FTSE failure #1: persimmons
The biggest paper losses in our recent portfolio came from property developers persimmon (LSE: PSN). We bought this stock in July for its double dividend yield – one of the highest in London. We paid 1,856p for each share, buying long after the price had fallen from its 2022 high of 2,596p.
But with rising inflation and rising interest rates, this FTSE 100 flop straight down. At a 52-week low on October 12, it fell to 1,113.5p. The share price started to rebound and closed at 1,373.5p on Friday, down 26% since we bought it. Also, the stock is down 46.5% in a year.

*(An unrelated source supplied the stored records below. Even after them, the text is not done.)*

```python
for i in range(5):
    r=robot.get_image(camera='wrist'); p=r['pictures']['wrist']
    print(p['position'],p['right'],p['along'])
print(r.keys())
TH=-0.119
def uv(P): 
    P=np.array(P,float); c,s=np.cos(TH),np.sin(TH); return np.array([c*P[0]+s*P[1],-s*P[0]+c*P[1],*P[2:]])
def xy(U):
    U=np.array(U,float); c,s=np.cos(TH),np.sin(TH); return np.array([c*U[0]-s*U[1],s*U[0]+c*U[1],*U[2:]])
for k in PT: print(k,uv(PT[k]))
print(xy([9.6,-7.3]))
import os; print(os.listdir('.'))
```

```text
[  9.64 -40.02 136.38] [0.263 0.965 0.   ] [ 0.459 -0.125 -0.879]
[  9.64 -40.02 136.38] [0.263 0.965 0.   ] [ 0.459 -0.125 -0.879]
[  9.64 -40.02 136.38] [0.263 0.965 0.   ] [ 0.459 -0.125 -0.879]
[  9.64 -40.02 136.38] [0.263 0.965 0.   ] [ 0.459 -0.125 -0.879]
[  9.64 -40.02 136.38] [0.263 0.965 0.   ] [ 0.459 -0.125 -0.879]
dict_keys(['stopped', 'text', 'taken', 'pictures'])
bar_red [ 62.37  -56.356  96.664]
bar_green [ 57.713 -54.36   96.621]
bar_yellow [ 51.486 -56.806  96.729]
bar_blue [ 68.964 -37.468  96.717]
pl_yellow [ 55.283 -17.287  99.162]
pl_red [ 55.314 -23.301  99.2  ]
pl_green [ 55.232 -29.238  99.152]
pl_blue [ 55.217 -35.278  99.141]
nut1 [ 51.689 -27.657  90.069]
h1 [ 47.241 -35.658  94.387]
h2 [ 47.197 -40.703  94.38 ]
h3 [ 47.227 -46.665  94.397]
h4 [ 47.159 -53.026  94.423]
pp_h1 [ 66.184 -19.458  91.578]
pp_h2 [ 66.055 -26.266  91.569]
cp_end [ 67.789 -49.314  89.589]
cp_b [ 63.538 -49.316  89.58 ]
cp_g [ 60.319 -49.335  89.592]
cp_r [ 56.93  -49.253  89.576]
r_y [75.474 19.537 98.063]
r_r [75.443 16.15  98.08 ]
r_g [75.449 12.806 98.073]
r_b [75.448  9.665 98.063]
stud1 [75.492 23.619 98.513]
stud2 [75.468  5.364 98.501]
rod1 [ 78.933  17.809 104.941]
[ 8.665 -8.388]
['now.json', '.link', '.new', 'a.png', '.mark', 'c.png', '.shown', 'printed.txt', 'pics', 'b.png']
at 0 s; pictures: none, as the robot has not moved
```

With storm clouds gathering in UK property prices, Persimmon expects to cut its dividend this year. Personally, I expect less than half of the previous year’s full payout of 235p a share. The investment lesson for me here is that high dividend yields often come with high risk. Unfortunately, I am still attracted to the very high yielding FTSE 350 stocks at the moment.
Faller #2: International Distribution Services
International Distribution Services (LSE: IDS), formerly Royal Mail Group, is a 507-year-old UK universal postal service provider. In mid-2022, we bought into IDS at a share price of 273.2p. At a 52-week high, the stock peaked at 493.8p on 20 January 2022. It has been almost entirely downhill since then.
Repeated industrial action at Royal Mail has plunged group profits. And a cyber attack that prevented the group from sending shipments abroad was another setback. At a 2022 low, the stock fell to 173.65p on October 14.
On Friday, the FTSE 250 stock closed at 221.3p, down 19% from its purchase price. This makes International Distribution Services the second biggest loser in 2022-23. Also, this popular stock fell by more than half (-53.3%) in one year.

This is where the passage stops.